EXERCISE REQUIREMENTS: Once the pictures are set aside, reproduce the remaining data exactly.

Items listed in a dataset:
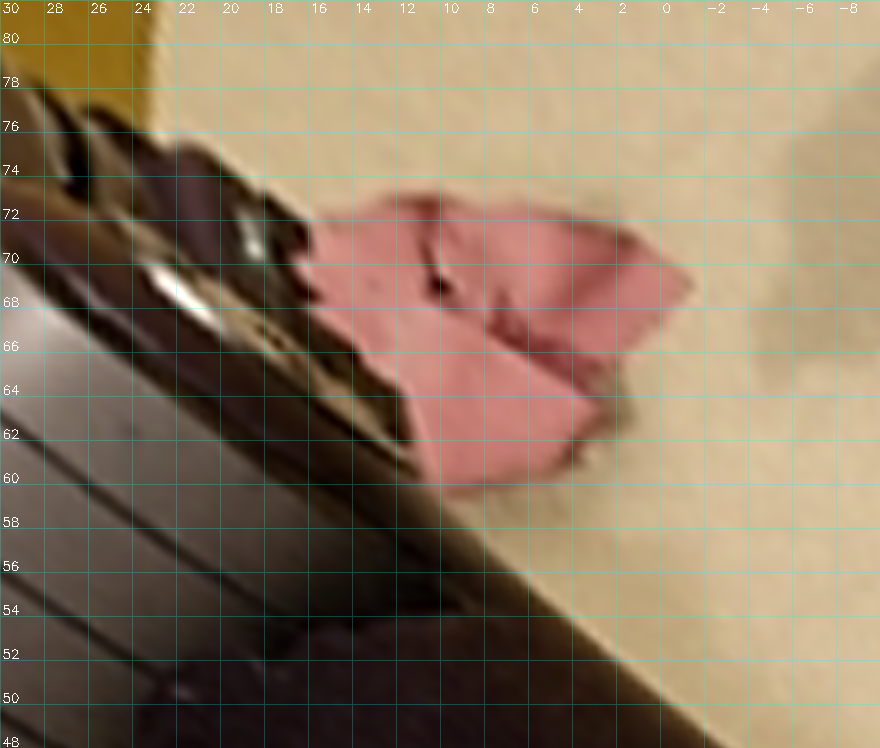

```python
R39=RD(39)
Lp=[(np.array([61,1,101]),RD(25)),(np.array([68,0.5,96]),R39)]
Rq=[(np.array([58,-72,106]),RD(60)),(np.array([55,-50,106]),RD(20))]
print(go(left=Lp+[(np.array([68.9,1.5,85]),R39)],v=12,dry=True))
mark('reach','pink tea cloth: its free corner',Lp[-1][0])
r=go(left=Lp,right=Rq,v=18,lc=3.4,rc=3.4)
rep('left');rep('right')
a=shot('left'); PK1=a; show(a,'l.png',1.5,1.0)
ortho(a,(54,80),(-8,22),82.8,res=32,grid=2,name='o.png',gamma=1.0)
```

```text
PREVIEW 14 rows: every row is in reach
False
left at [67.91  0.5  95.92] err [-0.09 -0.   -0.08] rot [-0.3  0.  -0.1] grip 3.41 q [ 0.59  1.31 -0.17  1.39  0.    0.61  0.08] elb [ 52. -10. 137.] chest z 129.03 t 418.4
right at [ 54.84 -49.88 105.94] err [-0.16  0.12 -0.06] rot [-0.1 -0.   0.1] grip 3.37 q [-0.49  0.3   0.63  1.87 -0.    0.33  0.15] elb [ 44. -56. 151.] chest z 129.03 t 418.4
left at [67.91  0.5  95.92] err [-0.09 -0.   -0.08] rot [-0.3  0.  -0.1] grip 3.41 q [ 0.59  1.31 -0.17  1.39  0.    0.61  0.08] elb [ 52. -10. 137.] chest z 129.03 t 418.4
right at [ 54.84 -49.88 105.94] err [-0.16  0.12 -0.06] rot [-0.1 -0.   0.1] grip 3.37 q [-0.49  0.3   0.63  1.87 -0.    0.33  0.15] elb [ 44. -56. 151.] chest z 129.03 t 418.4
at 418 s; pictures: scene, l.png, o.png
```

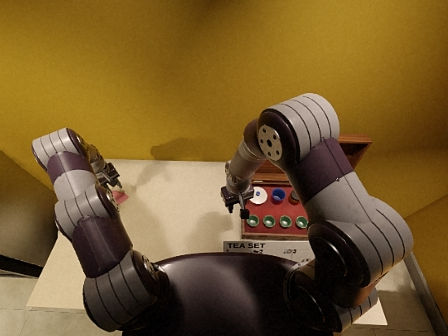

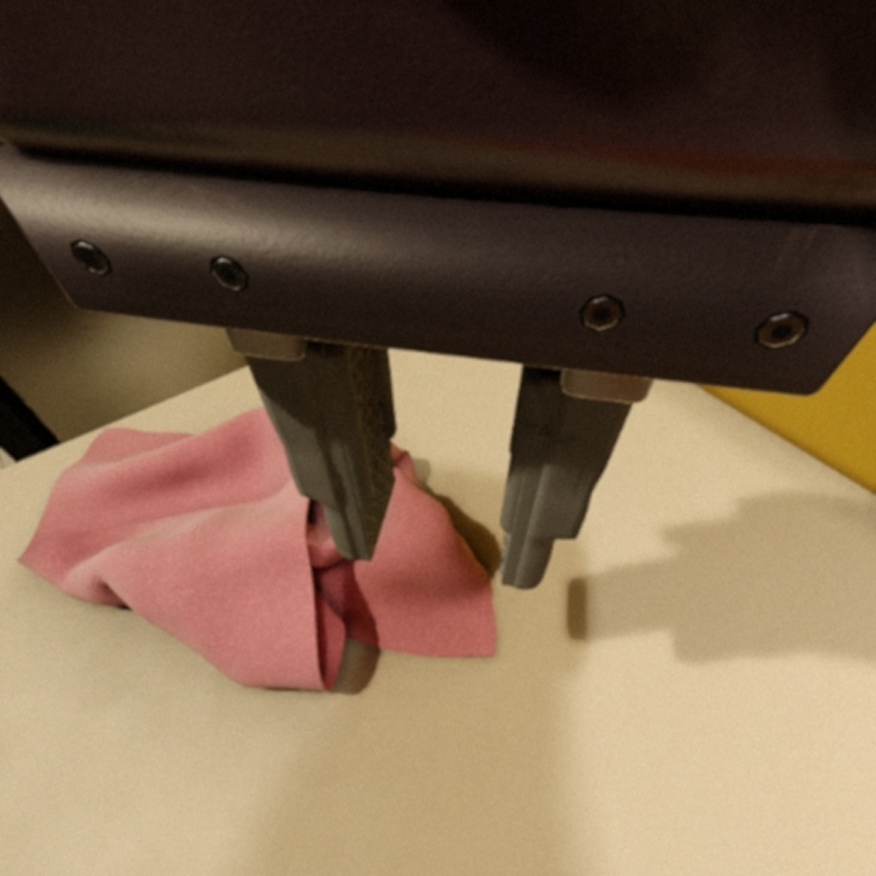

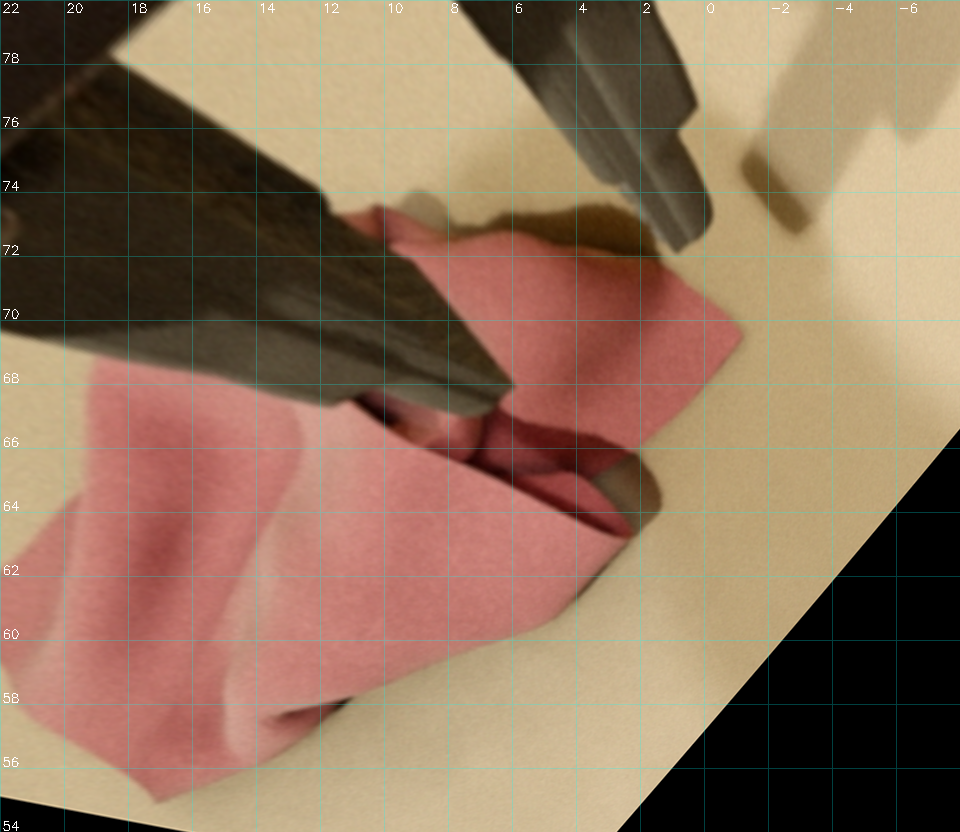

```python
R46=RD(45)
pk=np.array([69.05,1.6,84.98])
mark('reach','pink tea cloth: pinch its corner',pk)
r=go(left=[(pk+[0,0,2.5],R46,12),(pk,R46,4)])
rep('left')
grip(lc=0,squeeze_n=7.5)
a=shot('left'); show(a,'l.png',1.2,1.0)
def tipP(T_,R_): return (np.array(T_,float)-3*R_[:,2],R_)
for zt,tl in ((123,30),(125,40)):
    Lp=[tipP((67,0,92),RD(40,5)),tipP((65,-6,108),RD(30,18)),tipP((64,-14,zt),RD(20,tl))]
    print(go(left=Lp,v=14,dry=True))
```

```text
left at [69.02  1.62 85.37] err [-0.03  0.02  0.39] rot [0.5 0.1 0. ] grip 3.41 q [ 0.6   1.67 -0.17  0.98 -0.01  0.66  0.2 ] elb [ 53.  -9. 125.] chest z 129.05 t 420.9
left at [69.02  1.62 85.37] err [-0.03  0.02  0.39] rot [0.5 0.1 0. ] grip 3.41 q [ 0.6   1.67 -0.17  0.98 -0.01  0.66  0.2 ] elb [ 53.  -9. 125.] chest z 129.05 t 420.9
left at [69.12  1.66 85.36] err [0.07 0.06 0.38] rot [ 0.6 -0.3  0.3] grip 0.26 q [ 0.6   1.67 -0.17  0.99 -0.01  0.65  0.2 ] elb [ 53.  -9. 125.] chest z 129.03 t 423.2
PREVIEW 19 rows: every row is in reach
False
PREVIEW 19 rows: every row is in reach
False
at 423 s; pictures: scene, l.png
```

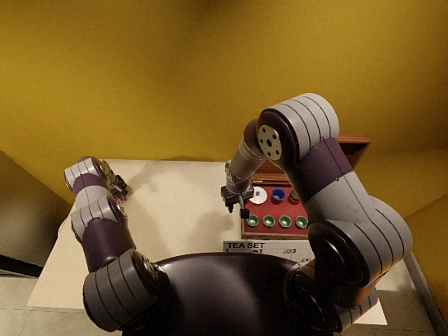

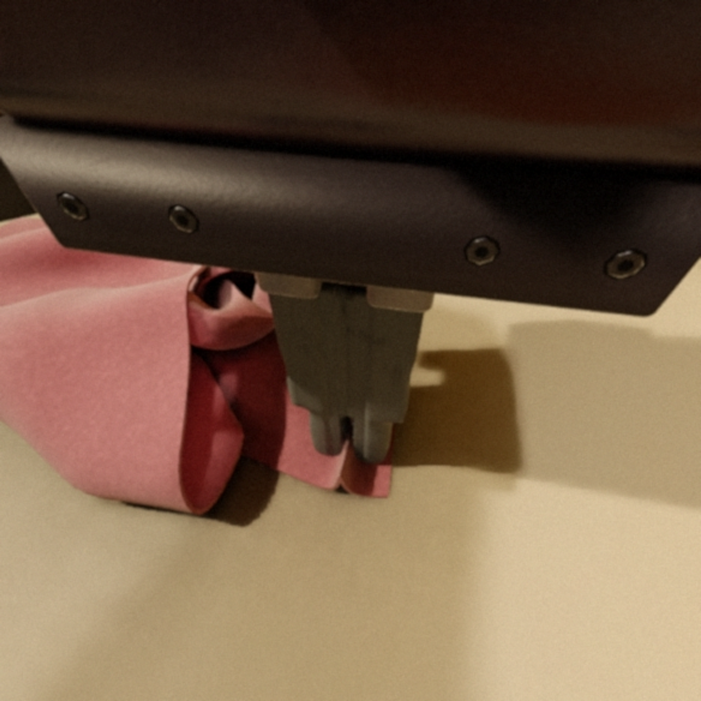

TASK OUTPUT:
```python
R39=RD(39)
Lp=[(np.array([61,1,101]),RD(25)),(np.array([68,0.5,96]),R39)]
Rq=[(np.array([58,-72,106]),RD(60)),(np.array([55,-50,106]),RD(20))]
print(go(left=Lp+[(np.array([68.9,1.5,85]),R39)],v=12,dry=True))
mark('reach','pink tea cloth: its free corner',Lp[-1][0])
r=go(left=Lp,right=Rq,v=18,lc=3.4,rc=3.4)
rep('left');rep('right')
a=shot('left'); PK1=a; show(a,'l.png',1.5,1.0)
ortho(a,(54,80),(-8,22),82.8,res=32,grid=2,name='o.png',gamma=1.0)
```

```text
PREVIEW 14 rows: every row is in reach
False
left at [67.91  0.5  95.92] err [-0.09 -0.   -0.08] rot [-0.3  0.  -0.1] grip 3.41 q [ 0.59  1.31 -0.17  1.39  0.    0.61  0.08] elb [ 52. -10. 137.] chest z 129.03 t 418.4
right at [ 54.84 -49.88 105.94] err [-0.16  0.12 -0.06] rot [-0.1 -0.   0.1] grip 3.37 q [-0.49  0.3   0.63  1.87 -0.    0.33  0.15] elb [ 44. -56. 151.] chest z 129.03 t 418.4
left at [67.91  0.5  95.92] err [-0.09 -0.   -0.08] rot [-0.3  0.  -0.1] grip 3.41 q [ 0.59  1.31 -0.17  1.39  0.    0.61  0.08] elb [ 52. -10. 137.] chest z 129.03 t 418.4
right at [ 54.84 -49.88 105.94] err [-0.16  0.12 -0.06] rot [-0.1 -0.   0.1] grip 3.37 q [-0.49  0.3   0.63  1.87 -0.    0.33  0.15] elb [ 44. -56. 151.] chest z 129.03 t 418.4
at 418 s; pictures: scene, l.png, o.png
```




```python
R46=RD(45)
pk=np.array([69.05,1.6,84.98])
mark('reach','pink tea cloth: pinch its corner',pk)
r=go(left=[(pk+[0,0,2.5],R46,12),(pk,R46,4)])
rep('left')
grip(lc=0,squeeze_n=7.5)
a=shot('left'); show(a,'l.png',1.2,1.0)
def tipP(T_,R_): return (np.array(T_,float)-3*R_[:,2],R_)
for zt,tl in ((123,30),(125,40)):
    Lp=[tipP((67,0,92),RD(40,5)),tipP((65,-6,108),RD(30,18)),tipP((64,-14,zt),RD(20,tl))]
    print(go(left=Lp,v=14,dry=True))
```

```text
left at [69.02  1.62 85.37] err [-0.03  0.02  0.39] rot [0.5 0.1 0. ] grip 3.41 q [ 0.6   1.67 -0.17  0.98 -0.01  0.66  0.2 ] elb [ 53.  -9. 125.] chest z 129.05 t 420.9
left at [69.02  1.62 85.37] err [-0.03  0.02  0.39] rot [0.5 0.1 0. ] grip 3.41 q [ 0.6   1.67 -0.17  0.98 -0.01  0.66  0.2 ] elb [ 53.  -9. 125.] chest z 129.05 t 420.9
left at [69.12  1.66 85.36] err [0.07 0.06 0.38] rot [ 0.6 -0.3  0.3] grip 0.26 q [ 0.6   1.67 -0.17  0.99 -0.01  0.65  0.2 ] elb [ 53.  -9. 125.] chest z 129.03 t 423.2
PREVIEW 19 rows: every row is in reach
False
PREVIEW 19 rows: every row is in reach
False
at 423 s; pictures: scene, l.png
```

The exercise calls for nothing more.